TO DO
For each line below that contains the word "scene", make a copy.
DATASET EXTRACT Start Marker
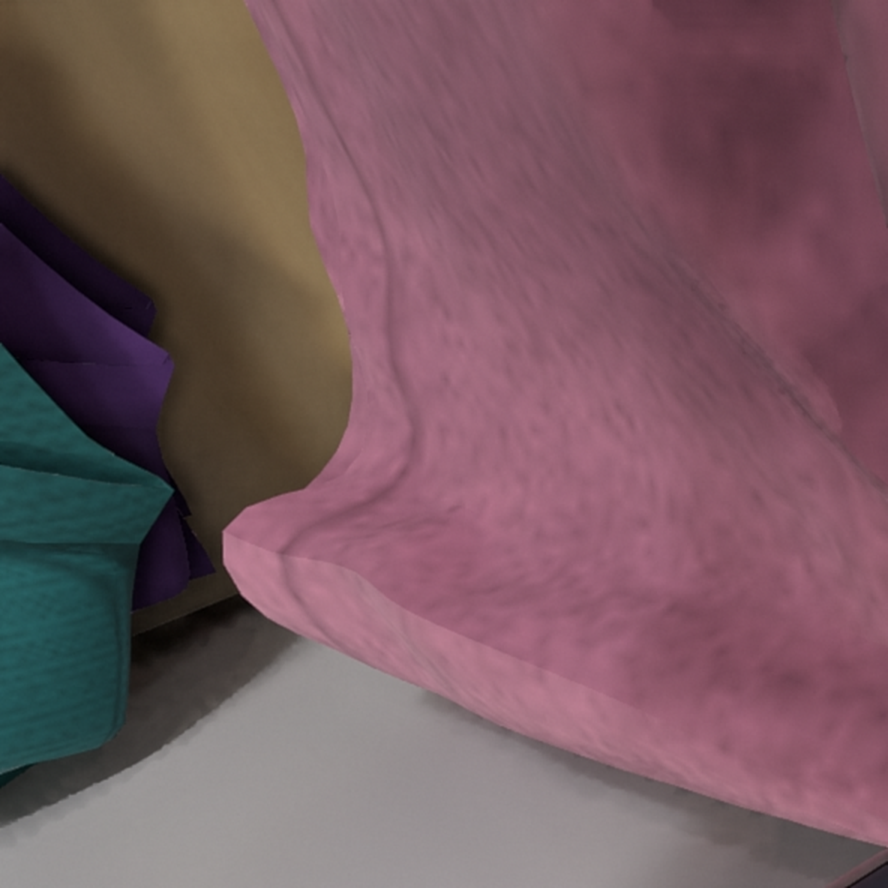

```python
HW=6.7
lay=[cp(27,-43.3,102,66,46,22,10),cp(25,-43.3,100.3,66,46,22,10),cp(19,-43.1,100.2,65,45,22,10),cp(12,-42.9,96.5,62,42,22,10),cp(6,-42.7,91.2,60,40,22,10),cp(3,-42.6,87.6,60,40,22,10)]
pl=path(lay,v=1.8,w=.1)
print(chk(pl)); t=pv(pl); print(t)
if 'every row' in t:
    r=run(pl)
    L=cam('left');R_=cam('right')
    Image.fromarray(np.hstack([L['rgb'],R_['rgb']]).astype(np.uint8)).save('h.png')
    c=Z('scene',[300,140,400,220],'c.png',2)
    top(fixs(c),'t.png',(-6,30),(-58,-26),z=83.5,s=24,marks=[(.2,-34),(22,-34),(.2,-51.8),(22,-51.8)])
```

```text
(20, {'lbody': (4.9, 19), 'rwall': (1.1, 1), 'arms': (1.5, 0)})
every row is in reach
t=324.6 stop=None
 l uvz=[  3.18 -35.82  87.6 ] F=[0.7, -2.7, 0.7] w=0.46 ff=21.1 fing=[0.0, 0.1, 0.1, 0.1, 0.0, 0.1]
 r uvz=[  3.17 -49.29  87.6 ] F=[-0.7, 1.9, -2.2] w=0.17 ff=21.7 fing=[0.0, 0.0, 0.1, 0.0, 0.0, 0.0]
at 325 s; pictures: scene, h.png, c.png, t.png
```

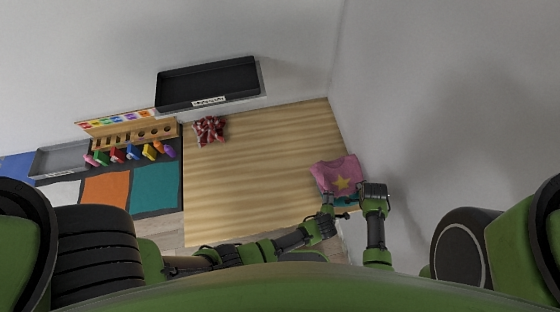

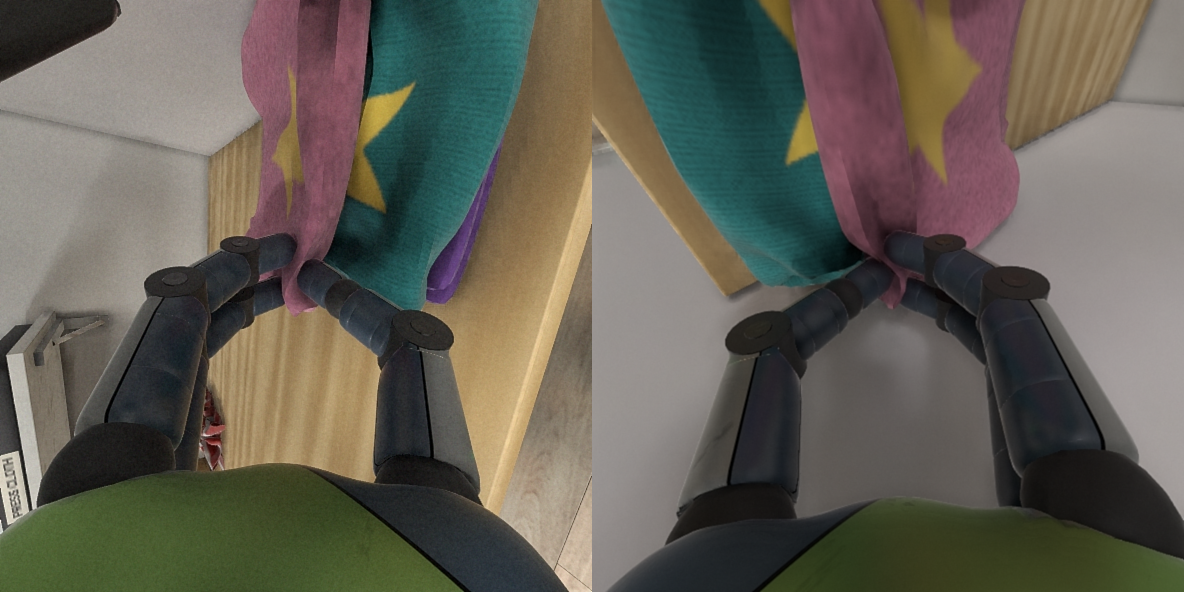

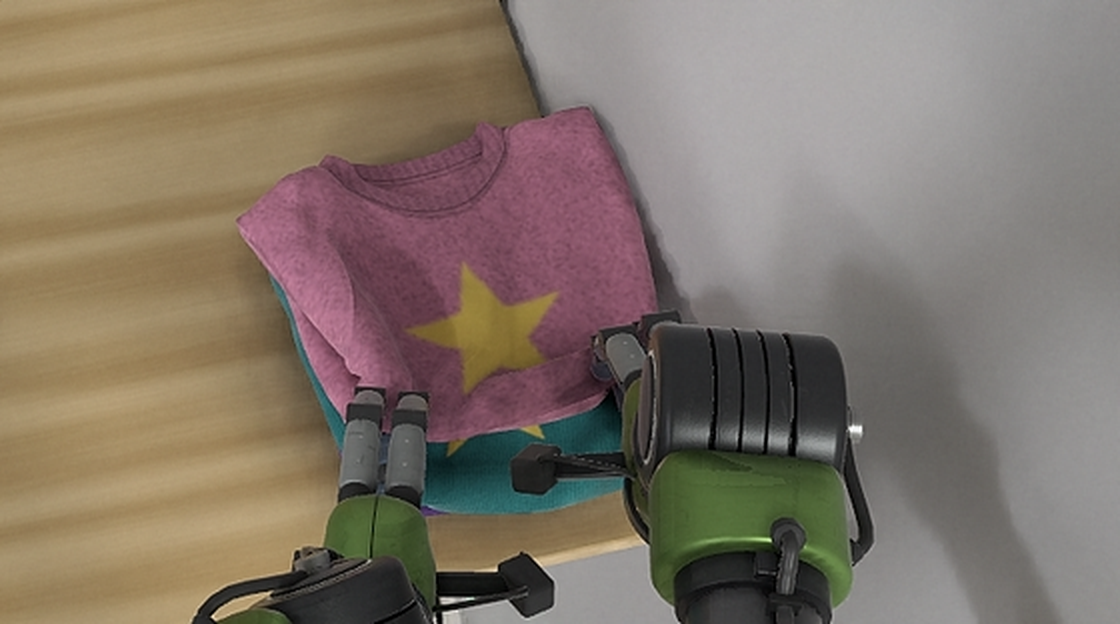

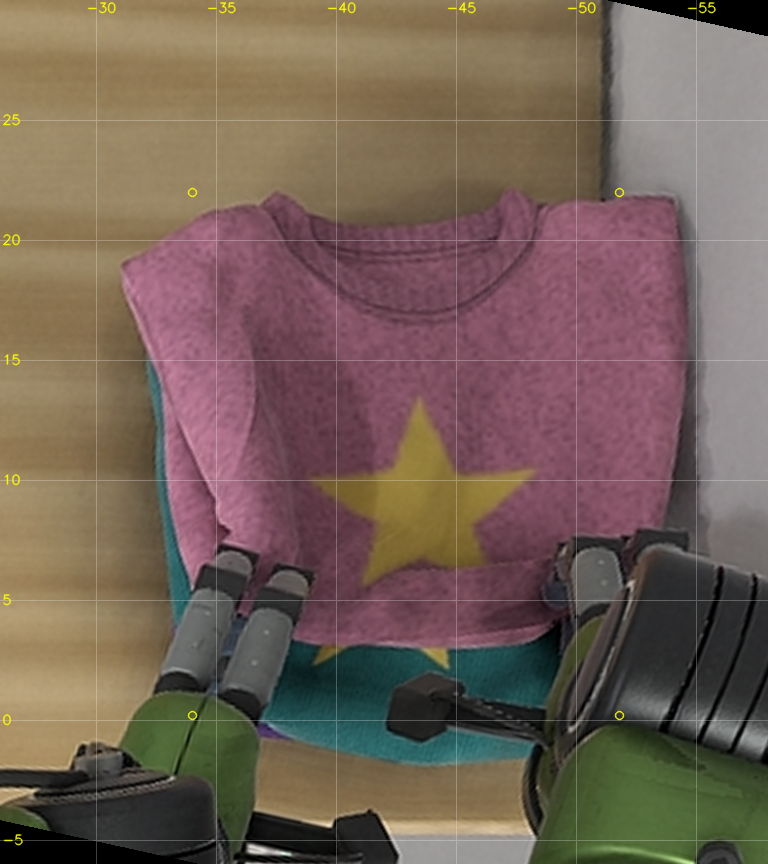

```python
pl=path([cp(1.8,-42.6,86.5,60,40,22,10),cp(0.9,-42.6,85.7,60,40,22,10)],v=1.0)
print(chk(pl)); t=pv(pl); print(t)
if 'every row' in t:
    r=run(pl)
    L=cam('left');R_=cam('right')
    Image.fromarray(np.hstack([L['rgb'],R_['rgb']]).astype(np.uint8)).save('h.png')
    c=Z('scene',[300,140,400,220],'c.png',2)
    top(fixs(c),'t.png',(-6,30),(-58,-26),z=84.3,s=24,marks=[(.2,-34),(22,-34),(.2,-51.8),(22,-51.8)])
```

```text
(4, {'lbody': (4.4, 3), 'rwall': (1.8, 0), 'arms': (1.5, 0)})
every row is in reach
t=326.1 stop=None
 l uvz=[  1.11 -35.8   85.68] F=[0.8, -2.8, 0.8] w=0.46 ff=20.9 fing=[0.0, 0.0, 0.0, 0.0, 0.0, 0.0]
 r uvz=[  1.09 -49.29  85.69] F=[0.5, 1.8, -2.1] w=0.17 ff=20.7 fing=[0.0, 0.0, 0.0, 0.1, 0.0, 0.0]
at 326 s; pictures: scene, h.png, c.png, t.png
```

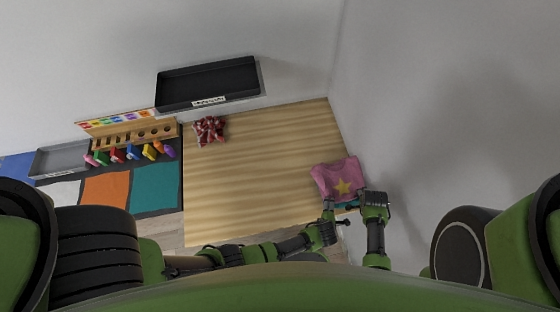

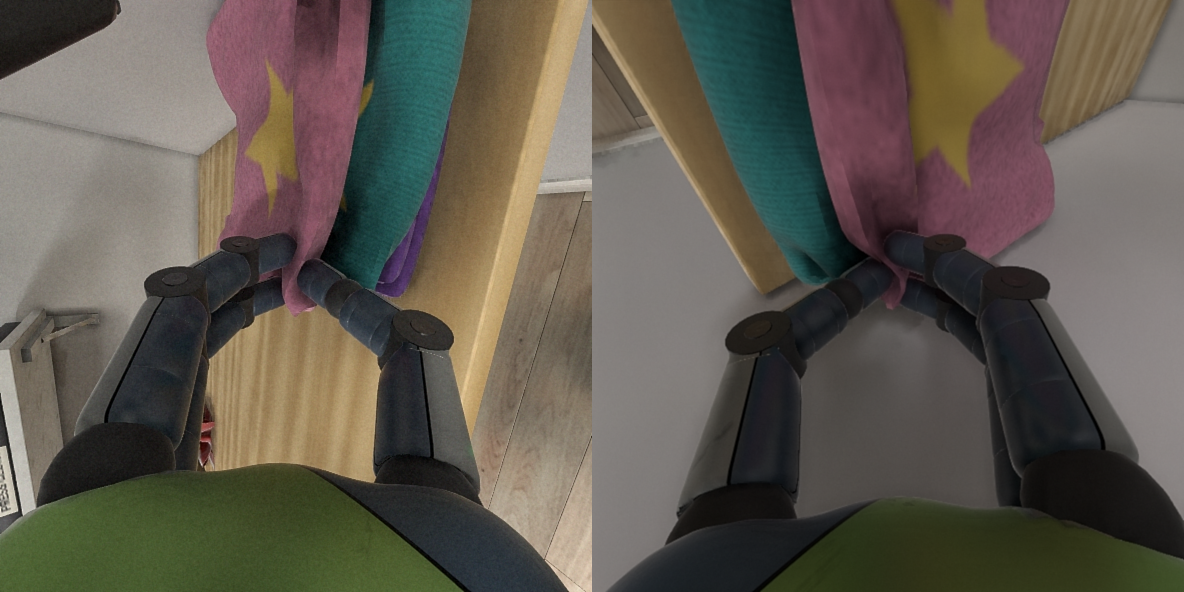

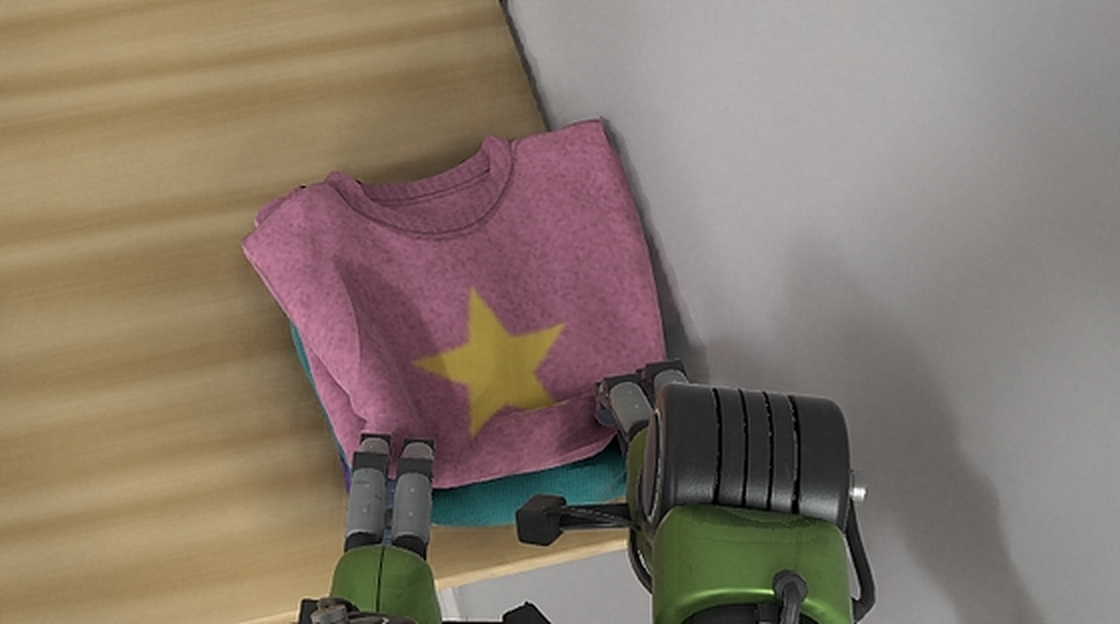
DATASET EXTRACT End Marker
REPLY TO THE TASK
    c=Z('scene',[300,140,400,220],'c.png',2)
at 325 s; pictures: scene, h.png, c.png, t.png
    c=Z('scene',[300,140,400,220],'c.png',2)
at 326 s; pictures: scene, h.png, c.png, t.png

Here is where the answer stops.